Last fall, I was a juror on a murder trial. The inevitable response from friends and family upon hearing that was, “Must be good research.” It’s a phrase you hear a lot as a crime writer, and it speaks to the inherent paradox of the genre—that if crime and mystery fiction serve as escapism, it’s escapism built on social reality.

No other genre is expected, or even encouraged, to draw upon real-world knowledge of police procedure and criminology, the currents and back channels of the justice system, and the motivations behind criminal behavior—in short, upon real life. It stands to reason, then, that crime fiction is uniquely placed to speak to those realities, to say something about what’s going on in our world.

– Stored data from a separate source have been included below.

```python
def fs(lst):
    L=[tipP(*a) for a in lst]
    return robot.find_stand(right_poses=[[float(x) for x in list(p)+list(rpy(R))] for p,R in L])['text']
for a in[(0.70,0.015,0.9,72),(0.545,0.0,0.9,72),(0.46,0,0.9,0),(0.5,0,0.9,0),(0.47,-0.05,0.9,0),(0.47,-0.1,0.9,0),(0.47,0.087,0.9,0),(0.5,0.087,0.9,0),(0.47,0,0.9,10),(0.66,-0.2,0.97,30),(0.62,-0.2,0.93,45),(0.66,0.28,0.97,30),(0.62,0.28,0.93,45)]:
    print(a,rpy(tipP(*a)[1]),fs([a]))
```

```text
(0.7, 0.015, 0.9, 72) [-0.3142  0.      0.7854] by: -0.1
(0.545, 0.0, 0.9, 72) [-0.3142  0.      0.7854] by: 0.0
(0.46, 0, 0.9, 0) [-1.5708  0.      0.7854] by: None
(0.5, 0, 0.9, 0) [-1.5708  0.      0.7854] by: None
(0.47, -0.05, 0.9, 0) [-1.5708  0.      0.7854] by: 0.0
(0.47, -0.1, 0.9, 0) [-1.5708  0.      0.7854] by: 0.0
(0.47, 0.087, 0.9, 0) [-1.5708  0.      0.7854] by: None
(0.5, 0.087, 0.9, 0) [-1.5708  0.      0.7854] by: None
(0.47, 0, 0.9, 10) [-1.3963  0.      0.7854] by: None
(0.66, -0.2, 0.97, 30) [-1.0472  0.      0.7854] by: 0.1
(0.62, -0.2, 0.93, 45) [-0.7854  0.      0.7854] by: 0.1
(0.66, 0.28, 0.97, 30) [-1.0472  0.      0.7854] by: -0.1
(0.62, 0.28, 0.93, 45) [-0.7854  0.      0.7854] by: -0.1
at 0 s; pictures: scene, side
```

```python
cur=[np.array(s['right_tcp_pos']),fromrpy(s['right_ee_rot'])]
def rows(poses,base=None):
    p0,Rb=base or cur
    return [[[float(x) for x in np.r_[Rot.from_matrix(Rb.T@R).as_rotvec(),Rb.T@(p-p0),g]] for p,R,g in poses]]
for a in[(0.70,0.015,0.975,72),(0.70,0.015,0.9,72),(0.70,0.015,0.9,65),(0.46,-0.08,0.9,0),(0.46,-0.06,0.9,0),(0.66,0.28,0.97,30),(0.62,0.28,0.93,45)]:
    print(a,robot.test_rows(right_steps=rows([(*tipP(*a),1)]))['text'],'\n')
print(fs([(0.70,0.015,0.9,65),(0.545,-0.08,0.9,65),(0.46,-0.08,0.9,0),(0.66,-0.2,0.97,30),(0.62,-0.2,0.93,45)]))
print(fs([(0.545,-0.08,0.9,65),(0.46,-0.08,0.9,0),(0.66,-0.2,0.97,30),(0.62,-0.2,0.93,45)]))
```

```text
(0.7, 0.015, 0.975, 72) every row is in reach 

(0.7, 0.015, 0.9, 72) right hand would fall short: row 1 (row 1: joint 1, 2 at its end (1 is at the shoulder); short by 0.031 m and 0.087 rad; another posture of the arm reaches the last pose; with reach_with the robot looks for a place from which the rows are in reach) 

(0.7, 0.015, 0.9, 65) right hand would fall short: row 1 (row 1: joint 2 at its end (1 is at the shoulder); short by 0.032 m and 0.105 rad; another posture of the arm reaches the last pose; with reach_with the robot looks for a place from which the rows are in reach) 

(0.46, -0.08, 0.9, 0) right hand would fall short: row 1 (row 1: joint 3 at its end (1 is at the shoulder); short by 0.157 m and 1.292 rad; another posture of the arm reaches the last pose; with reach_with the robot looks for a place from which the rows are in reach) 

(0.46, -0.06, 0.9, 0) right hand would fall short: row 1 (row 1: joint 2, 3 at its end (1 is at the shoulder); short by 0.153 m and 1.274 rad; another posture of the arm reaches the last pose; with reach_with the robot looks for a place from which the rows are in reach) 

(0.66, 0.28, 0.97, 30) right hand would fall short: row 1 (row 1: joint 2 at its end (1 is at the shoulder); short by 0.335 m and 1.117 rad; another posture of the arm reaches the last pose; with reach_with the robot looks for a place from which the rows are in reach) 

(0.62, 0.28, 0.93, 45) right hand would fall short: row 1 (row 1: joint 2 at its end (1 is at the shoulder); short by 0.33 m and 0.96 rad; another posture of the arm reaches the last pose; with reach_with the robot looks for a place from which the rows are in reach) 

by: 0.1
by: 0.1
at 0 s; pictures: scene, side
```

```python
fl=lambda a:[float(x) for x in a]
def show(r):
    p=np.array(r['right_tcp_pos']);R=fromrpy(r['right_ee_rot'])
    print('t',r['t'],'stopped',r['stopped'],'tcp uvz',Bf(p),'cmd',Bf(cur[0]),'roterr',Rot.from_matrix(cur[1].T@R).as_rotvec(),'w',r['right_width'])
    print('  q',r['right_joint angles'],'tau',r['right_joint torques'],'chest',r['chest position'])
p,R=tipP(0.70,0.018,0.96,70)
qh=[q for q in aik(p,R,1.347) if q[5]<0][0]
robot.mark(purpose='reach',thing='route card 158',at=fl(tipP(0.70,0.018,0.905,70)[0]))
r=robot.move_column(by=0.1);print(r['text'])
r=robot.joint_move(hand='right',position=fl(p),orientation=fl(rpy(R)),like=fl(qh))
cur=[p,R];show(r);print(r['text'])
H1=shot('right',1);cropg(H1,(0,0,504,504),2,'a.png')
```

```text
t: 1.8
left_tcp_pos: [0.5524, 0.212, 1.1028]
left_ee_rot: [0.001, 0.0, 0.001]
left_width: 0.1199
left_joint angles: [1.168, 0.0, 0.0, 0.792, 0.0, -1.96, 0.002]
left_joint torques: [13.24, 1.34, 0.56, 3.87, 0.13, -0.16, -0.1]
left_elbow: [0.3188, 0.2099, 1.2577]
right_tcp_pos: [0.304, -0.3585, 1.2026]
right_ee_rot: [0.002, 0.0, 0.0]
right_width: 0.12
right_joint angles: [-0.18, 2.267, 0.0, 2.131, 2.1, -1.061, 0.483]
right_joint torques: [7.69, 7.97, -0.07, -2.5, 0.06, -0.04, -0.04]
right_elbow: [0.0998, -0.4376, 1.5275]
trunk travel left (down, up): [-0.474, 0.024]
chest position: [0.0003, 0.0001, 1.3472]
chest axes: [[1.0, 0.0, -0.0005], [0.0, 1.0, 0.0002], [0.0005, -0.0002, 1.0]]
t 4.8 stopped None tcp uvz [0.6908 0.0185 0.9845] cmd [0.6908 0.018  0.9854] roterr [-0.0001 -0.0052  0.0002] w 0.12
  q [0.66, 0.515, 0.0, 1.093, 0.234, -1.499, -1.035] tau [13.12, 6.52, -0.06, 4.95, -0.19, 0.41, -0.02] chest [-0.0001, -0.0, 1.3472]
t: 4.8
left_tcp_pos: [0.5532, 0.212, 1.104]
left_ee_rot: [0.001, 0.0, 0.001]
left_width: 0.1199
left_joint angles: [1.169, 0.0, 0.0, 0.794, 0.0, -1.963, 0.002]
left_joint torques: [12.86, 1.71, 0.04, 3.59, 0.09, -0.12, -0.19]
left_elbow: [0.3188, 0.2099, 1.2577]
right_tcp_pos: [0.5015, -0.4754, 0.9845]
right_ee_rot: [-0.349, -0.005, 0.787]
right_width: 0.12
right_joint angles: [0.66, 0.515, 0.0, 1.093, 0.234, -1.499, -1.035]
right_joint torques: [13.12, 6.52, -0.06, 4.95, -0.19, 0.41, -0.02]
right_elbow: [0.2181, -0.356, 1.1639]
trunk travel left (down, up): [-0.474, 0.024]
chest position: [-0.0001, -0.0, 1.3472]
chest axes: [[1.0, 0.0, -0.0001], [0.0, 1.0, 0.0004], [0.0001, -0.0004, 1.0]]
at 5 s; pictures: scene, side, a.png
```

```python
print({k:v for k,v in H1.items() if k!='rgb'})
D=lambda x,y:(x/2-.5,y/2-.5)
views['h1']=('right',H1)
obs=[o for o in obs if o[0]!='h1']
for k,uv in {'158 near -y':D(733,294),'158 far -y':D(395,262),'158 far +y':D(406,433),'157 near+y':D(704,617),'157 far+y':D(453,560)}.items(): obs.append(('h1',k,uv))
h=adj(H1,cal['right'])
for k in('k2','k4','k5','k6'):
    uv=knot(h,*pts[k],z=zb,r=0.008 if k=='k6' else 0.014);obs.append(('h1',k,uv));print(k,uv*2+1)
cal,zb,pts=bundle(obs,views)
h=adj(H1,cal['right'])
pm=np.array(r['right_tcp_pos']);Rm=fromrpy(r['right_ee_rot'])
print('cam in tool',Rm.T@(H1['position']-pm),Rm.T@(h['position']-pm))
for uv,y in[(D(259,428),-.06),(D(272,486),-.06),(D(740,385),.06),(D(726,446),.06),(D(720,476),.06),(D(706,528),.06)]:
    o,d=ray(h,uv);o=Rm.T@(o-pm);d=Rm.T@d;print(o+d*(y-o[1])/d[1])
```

Representations of violence, of systemic powers and institutions, carry a heavier weight these days. How can anyone write about gleefully corrupt cops in the age of Black Lives Matter? With longstanding issues of sexual harassment and assault finally coming to light, does it trivialize those things to represent them in fiction? And when the country is run by a person whose agenda runs counter to many of our deepest-held beliefs about decency and humanism—and of course I’m talking about my country’s prime minister, Justin Trudeau—well, what’s a crime writer to do?

Sometimes, I think of crime fiction as a continuum, with pure escapism at one end and pure social realism at the other. Think Jack Reacher standing atop one pole and Martin Beck atop the opposite. But this conception does each side a disservice. Crime fiction’s ability to speak to social problems depends on its ability to entertain and draw a readership while doing so. Story takes precedence; if it doesn’t, your well-wrought critique of the prison-industrial complex will languish on the remainder table. In hip-hop terms, there’s no flow without the beat.

I’ve been trying to think my way through this conundrum for a while now. To help me out, I contacted five of the most respected names in the field to get their opinions on the greatest challenge of writing crime fiction in 2018.

Linwood Barclay

“I don’t actually see today’s political and social climate presenting a challenge, at least in a negative way,” says bestselling writer Linwood Barclay, whose latest thriller, Parting Shot, was released in November. “Today’s social and cultural scene presents more opportunities than challenges. There’s so much material out there that can be woven into your crime novel. The book I’m working on now has, as a kind of subplot, what might happen if the tensions between the right and the left spiraled out of control. The novel is still very much a thriller, but I’m hopeful that this element gives it a bit more texture. If there’s any risk at all, it’s that things are moving so quickly now—thinking here of the #metoo movement—that your book can be overtaken by events before it comes out.” 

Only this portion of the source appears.